医薬品,医療機器滅菌の新しいトレンド“放射線滅菌”【第6回】

2015/12/16 製剤

山口 透

 滅菌の目的は、GMP要求の一つである患者等が微生物汚染による感染等の不利益を被ることを防ぐことにあり、医薬品や医療機器製品を無菌化するためには、製品に付着したバイオバーデンを全て死滅または除去する必要があります。それでは、製品の無菌性保証をより確実なものにするためには何を行えばよいでしょうか。本稿では無菌試験に代わって登場した滅菌バリデーションの概要を紹介します。

 滅菌の場合、製品の無菌性保証は10-6を担保する必要があります。これは個々の製品に微生物が存在する確率が百万分の1というほとんどゼロに近い値ということです。この微生物存在確率の保証を担保するために考えられたのが滅菌バリデーションです。
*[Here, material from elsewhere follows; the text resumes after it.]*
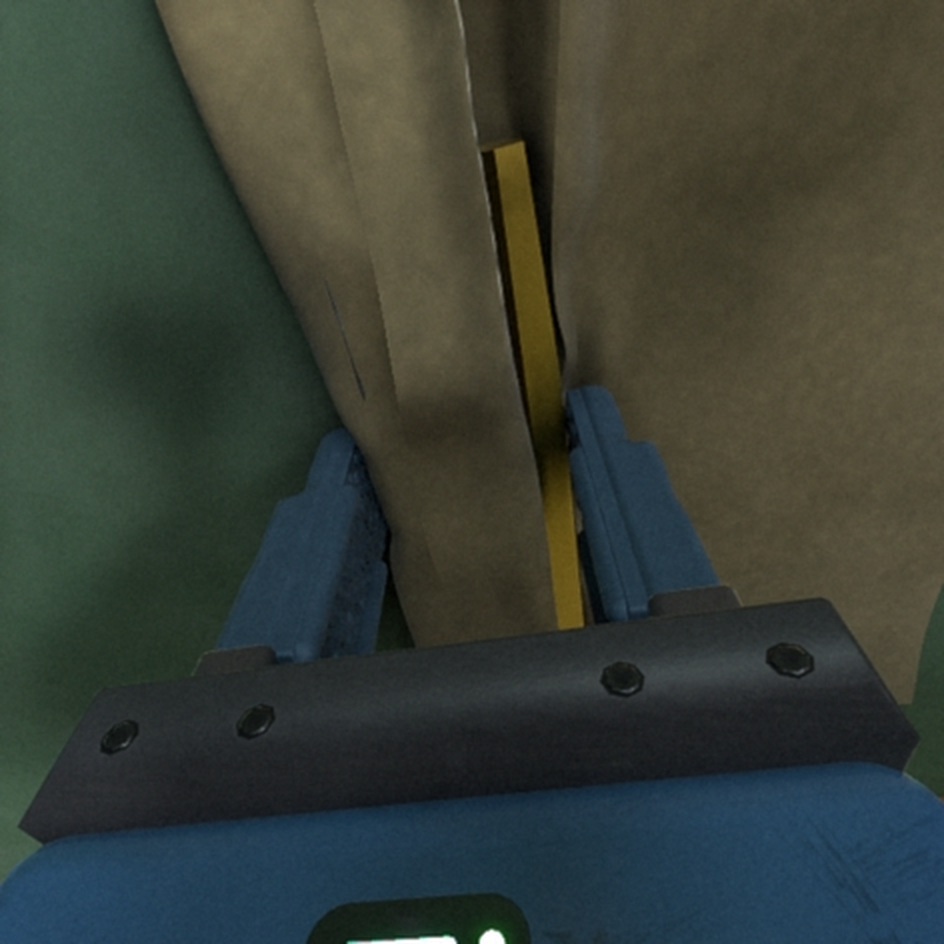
国内において、医薬品の滅菌バリデーションの方法は、日本薬局方 参考情報「最終滅菌医薬品の無菌性保証」、に記載されています。また、参考情報「最終滅菌法及び滅菌指標体」には最終滅菌法の紹介とバイオバーデン測定の重要性が記述されていて、参考規格としてISOの各滅菌法の規格が記載されています。さらに、2014年PIC/S GMP 1)や「最終滅菌法による無菌医薬品の製造に関する指針」2)が通知され、その中で、医薬品の滅菌方法として、ろ過滅菌、湿熱滅菌、放射線滅菌が収載されています。また、通知によれば、滅菌バリデーションは滅菌バリデーション基準により実施し、微生物管理として、環境モニタリングとバイオバーデン試験を実施する必要があるとしています。また、医療機器の場合は、エチレンオキサイド滅菌、湿熱滅菌、放射線滅菌に対してJIS滅菌規格が設定されています。
 滅菌バリデーションの要件としては、滅菌工程の開発、滅菌条件の設定、製品適格性、設備適格性(IQ、OQ)、稼動性能適格性(PQ)の各ステップを検証することが必要であり、3)さらに、滅菌バリデーションを補完する総合的微生物管理の観点及びGMPの観点からからは、製品及び包装の汚染菌の数と種類を調査し、また、製造工程、原材料、作業者などの汚染菌を把握することが重要になります。総合的微生物管理については後述します。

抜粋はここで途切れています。